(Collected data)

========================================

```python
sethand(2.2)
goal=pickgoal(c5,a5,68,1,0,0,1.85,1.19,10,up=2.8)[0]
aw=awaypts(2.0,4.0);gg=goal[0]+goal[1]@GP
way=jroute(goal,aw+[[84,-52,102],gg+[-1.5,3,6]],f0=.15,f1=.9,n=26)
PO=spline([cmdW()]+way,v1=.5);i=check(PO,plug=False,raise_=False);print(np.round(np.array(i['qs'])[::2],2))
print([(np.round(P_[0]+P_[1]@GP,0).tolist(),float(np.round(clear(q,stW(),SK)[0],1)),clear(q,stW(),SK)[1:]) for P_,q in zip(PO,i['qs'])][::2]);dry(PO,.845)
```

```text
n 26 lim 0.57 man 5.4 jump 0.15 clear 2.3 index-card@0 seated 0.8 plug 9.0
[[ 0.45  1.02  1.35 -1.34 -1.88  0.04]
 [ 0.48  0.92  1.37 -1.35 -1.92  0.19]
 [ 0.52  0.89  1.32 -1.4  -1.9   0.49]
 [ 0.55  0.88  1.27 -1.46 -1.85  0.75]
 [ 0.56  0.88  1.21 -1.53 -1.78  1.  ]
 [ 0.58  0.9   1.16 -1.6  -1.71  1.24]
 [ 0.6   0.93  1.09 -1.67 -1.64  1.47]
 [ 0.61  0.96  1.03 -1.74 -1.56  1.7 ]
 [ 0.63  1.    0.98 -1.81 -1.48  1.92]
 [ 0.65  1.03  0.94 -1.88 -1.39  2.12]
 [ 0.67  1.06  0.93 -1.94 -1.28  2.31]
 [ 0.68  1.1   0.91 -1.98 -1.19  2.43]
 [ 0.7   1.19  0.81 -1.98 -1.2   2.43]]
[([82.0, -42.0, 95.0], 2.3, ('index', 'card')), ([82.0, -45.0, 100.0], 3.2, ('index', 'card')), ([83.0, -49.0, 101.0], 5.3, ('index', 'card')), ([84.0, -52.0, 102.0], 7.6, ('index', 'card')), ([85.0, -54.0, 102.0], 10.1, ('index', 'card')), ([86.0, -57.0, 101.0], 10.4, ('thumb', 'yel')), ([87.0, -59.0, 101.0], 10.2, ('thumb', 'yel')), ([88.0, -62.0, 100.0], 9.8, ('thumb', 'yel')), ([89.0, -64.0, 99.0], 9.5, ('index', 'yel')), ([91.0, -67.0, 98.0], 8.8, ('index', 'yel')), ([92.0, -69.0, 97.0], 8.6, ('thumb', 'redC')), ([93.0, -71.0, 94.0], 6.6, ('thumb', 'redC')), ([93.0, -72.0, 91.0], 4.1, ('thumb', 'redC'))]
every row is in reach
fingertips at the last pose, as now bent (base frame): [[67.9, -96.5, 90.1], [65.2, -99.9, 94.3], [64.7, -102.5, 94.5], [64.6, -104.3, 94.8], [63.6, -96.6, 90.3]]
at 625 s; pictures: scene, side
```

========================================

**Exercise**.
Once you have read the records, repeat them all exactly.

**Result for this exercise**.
```python
sethand(2.2)
goal=pickgoal(c5,a5,68,1,0,0,1.85,1.19,10,up=2.8)[0]
aw=awaypts(2.0,4.0);gg=goal[0]+goal[1]@GP
way=jroute(goal,aw+[[84,-52,102],gg+[-1.5,3,6]],f0=.15,f1=.9,n=26)
PO=spline([cmdW()]+way,v1=.5);i=check(PO,plug=False,raise_=False);print(np.round(np.array(i['qs'])[::2],2))
print([(np.round(P_[0]+P_[1]@GP,0).tolist(),float(np.round(clear(q,stW(),SK)[0],1)),clear(q,stW(),SK)[1:]) for P_,q in zip(PO,i['qs'])][::2]);dry(PO,.845)
```

```text
n 26 lim 0.57 man 5.4 jump 0.15 clear 2.3 index-card@0 seated 0.8 plug 9.0
[[ 0.45  1.02  1.35 -1.34 -1.88  0.04]
 [ 0.48  0.92  1.37 -1.35 -1.92  0.19]
 [ 0.52  0.89  1.32 -1.4  -1.9   0.49]
 [ 0.55  0.88  1.27 -1.46 -1.85  0.75]
 [ 0.56  0.88  1.21 -1.53 -1.78  1.  ]
 [ 0.58  0.9   1.16 -1.6  -1.71  1.24]
 [ 0.6   0.93  1.09 -1.67 -1.64  1.47]
 [ 0.61  0.96  1.03 -1.74 -1.56  1.7 ]
 [ 0.63  1.    0.98 -1.81 -1.48  1.92]
 [ 0.65  1.03  0.94 -1.88 -1.39  2.12]
 [ 0.67  1.06  0.93 -1.94 -1.28  2.31]
 [ 0.68  1.1   0.91 -1.98 -1.19  2.43]
 [ 0.7   1.19  0.81 -1.98 -1.2   2.43]]
[([82.0, -42.0, 95.0], 2.3, ('index', 'card')), ([82.0, -45.0, 100.0], 3.2, ('index', 'card')), ([83.0, -49.0, 101.0], 5.3, ('index', 'card')), ([84.0, -52.0, 102.0], 7.6, ('index', 'card')), ([85.0, -54.0, 102.0], 10.1, ('index', 'card')), ([86.0, -57.0, 101.0], 10.4, ('thumb', 'yel')), ([87.0, -59.0, 101.0], 10.2, ('thumb', 'yel')), ([88.0, -62.0, 100.0], 9.8, ('thumb', 'yel')), ([89.0, -64.0, 99.0], 9.5, ('index', 'yel')), ([91.0, -67.0, 98.0], 8.8, ('index', 'yel')), ([92.0, -69.0, 97.0], 8.6, ('thumb', 'redC')), ([93.0, -71.0, 94.0], 6.6, ('thumb', 'redC')), ([93.0, -72.0, 91.0], 4.1, ('thumb', 'redC'))]
every row is in reach
fingertips at the last pose, as now bent (base frame): [[67.9, -96.5, 90.1], [65.2, -99.9, 94.3], [64.7, -102.5, 94.5], [64.6, -104.3, 94.8], [63.6, -96.6, 90.3]]
at 625 s; pictures: scene, side
```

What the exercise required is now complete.